Boehner did not immediately provide specifics of the plan. But the speaker made clear that House Republicans are not agreeing to Obama’s demand that they pass legislation to fund the government with no partisan strings attached, thereby ending the first government shutdown in 17 years.


Asked about the shutdown, Boehner said, “That’s a conversation we’re going to have with the president today.”


The GOP plan would suspend the debt limit until Nov. 22, the Friday before Thanksgiving, while also forbidding Treasury Secretary Jack Lew from using “extraordinary measures” that his department has used in recent years to extend his borrowing authority for weeks after the ceiling is reached, according to a senior GOP aide who was in the room. This creates a hard “X date,” as financial analysts call the issue, leaving no wiggle room beyond that day.


The House Republicans essentially are offering a “clean” debt-limit increase in exchange for negotiations over reopening the government, aides said. The government shutdown would not end until Obama agreed to “structural reforms” to the tax code and federal health programs.


The House GOP leadership would like to hold a vote Thursday night on the plan, provided that Obama accepts it in the meeting scheduled for 4:30 p.m. But such a vote is more likely Friday, aides said.

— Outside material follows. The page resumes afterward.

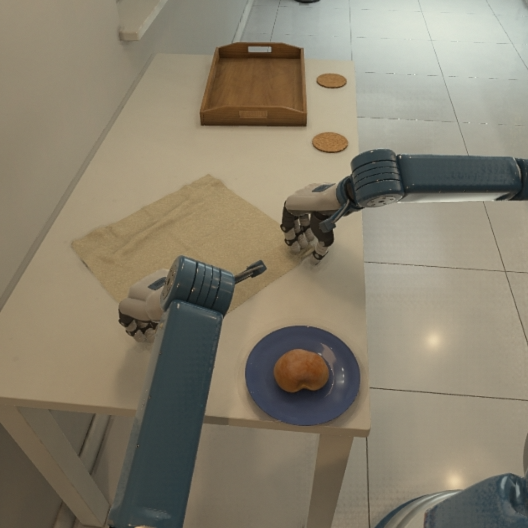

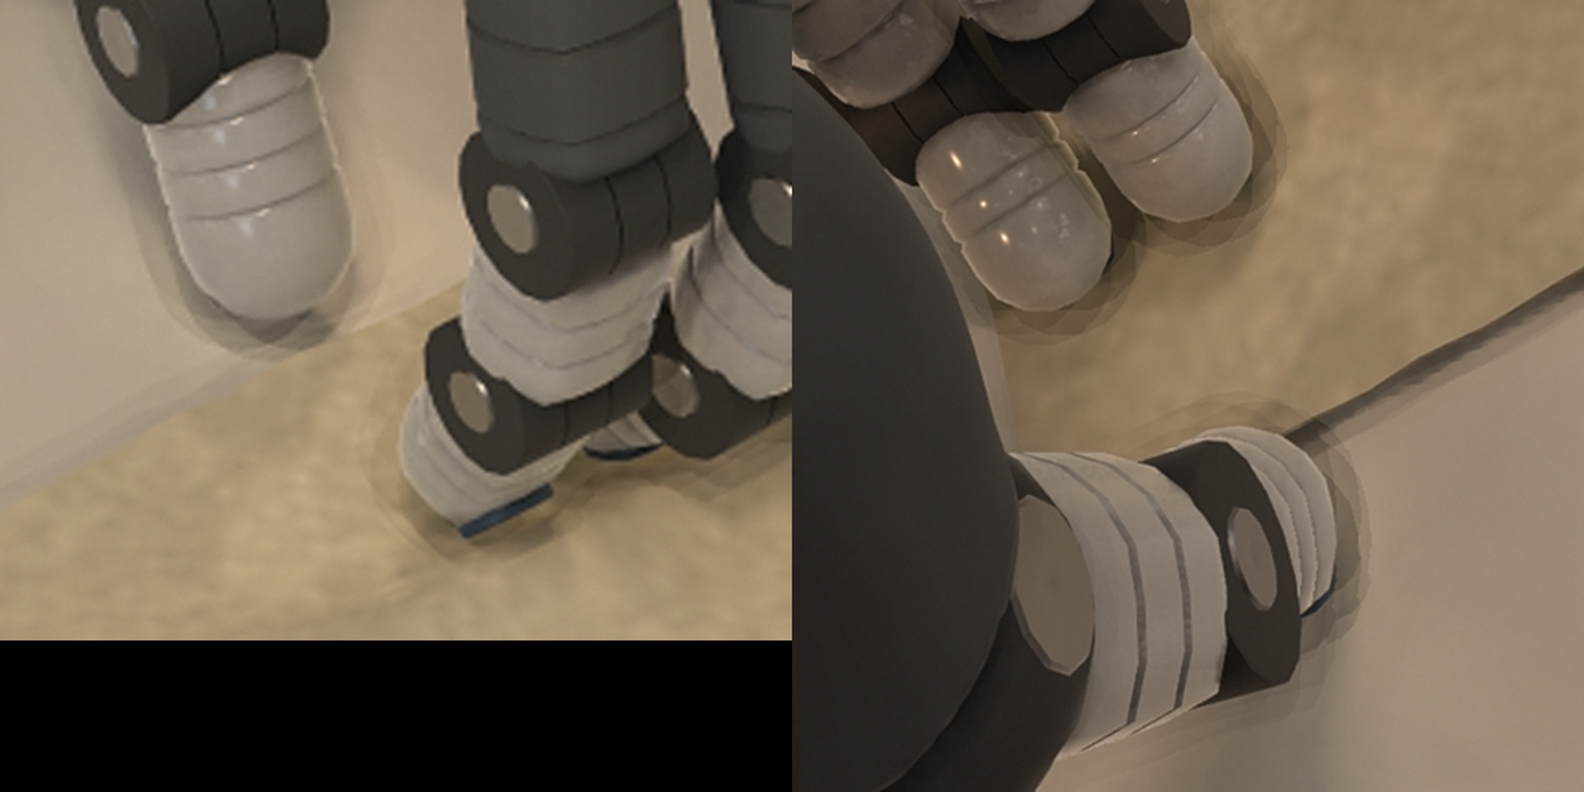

The Senate is currently on track to vote Saturday on a Democratic proposal for a clean debt-limit hike, but that might be moved up to Friday.


The Republican plan for a six-week increase in the debt limit, without conservative strings attached, was aimed chiefly at calming jittery financial markets, according to senior GOP advisers.


The plan was presented to the House GOP caucus Thursday morning after Lew warned lawmakers that he would be unable to guarantee payments to any group — whether Social Security recipients or U.S. bondholders — unless Congress raises the federal debt ceiling.


If the GOP plan goes over well with rank-and-file Republicans, Boehner could put the legislation on the floor for a vote late Thursday, aides said.


House Majority Leader Eric Cantor (R-Va.) described the plan at the news briefing as “a temporary extension of the debt ceiling in exchange for a real commitment by the president and the Senate majority leader to sit down and talk about the pressing problems” facing the country. Rep. Kevin McCarty (R-Calif.), the House majority whip, characterized these problems as “drivers” of increasing federal debt.


Obama has indicated he could support a short-term debt-limit hike, but he has also demanded that Republicans allow the government to reopen before he would negotiate with the GOP.


If the Republicans want to negotiate, they should “reopen the government, extend the debt ceiling,” Obama said last week. “If they can’t do it for a long time, do it for the period of time in which these negotiations are taking place.”


Carney, the White House spokesman, told reporters Thursday afternoon: “The president is happy that cooler heads at least seem to be prevailing in the House, that there at least seems to be a recognition that default is not an option.” However, Obama “believes it would be far better . . . to raise the debt ceiling for an extended period of time,” as Senate Democrats are proposing.


“It would be far better for the economy if we stopped this episodic brinksmanship and . . . mothballed the nuclear weapon here, which is the threat of default, for a longer duration,” Carney said. “But it is certainly at least an encouraging sign that . . . they are not listening to the debt-limit and default deniers.” If Republicans now recognize that default cannot be permitted, he added, “why keep the nuclear weapon in your back pocket?”


The first reactions from Republican House members appeared generally positive. But several insisted they would back the measure only with a commitment from the president to open negotiations over the next debt-ceiling hike.


“All we’re doing is saying, if the president hasn’t come towards us, we’ll just move the deadline out and offer it again,” said Rep. John Fleming (R-La.). “We haven’t changed our position. We’ve just changed the timeline.”


Fleming rejected the idea that the proposal represents a concession from Republicans. “Not really, if we get a concession from the president, to sit down and negotiate. If he doesn’t agree to that, I won’t agree to the debt ceiling.”